Shire's fourth-quarter sales rise 8 percent, guides for slower growth in 2018

Shire said Wednesday that fourth-quarter product sales rose 8 percent year-over-year to $3.9 billion, below analyst estimates of about $4 billion, as overall revenue lifted 9 percent to $4.1 billion. Net income in the three-month period reached $3.1 billion, versus $457.3 million in the same quarter of 2016, boosted by a $2.5-billion credit linked to recent changes to US tax legislation.

In the quarter, Shire recorded $837.7 million in revenue for its haemophilia portfolio, versus $811 million in the year-ago period, with sales of the ADHD treatment Vyvanse growing from $474.4 million in the fourth quarter of 2016 to $540.8 million. CEO Flemming Ornskov commented "the overall ADHD market in the US has come down; it used to be double digit growth, now it is mid-single digit growth." The executive remarked "of particular note are the strong performance of our immunology franchise and the significant contribution from recently launched products, as well as growth in international markets."

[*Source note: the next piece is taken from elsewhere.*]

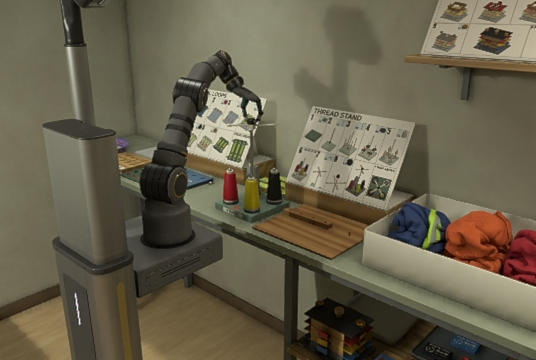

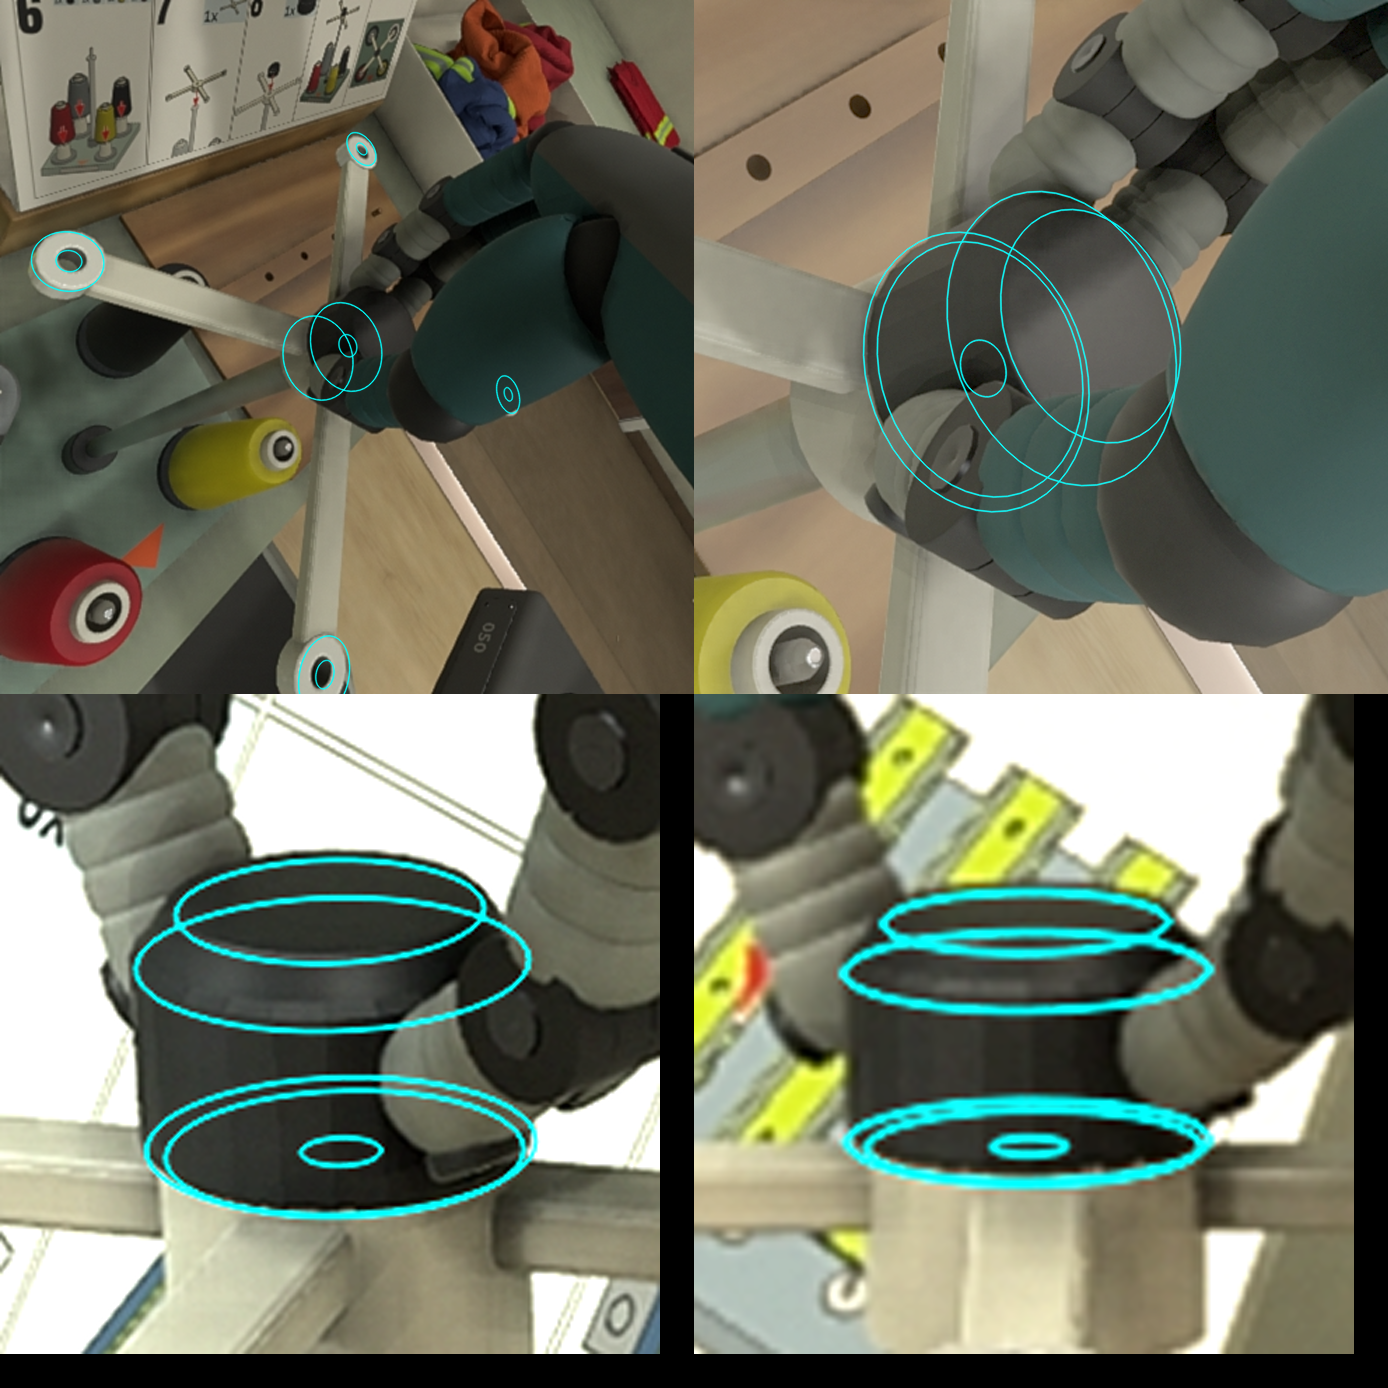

For 2017, product sales jumped 33 percent to $14.4 billion, with overall revenue up by the same percentage to $15.2 billion, ahead of analyst estimates of around $15 billion. Shire noted that the increase was fuelled by the inclusion of about $7 billion in revenue from Baxalta, which it acquired in 2016. The company indicated that excluding Baxalta, product sales for 2017 rose by 7 percent year-over-year.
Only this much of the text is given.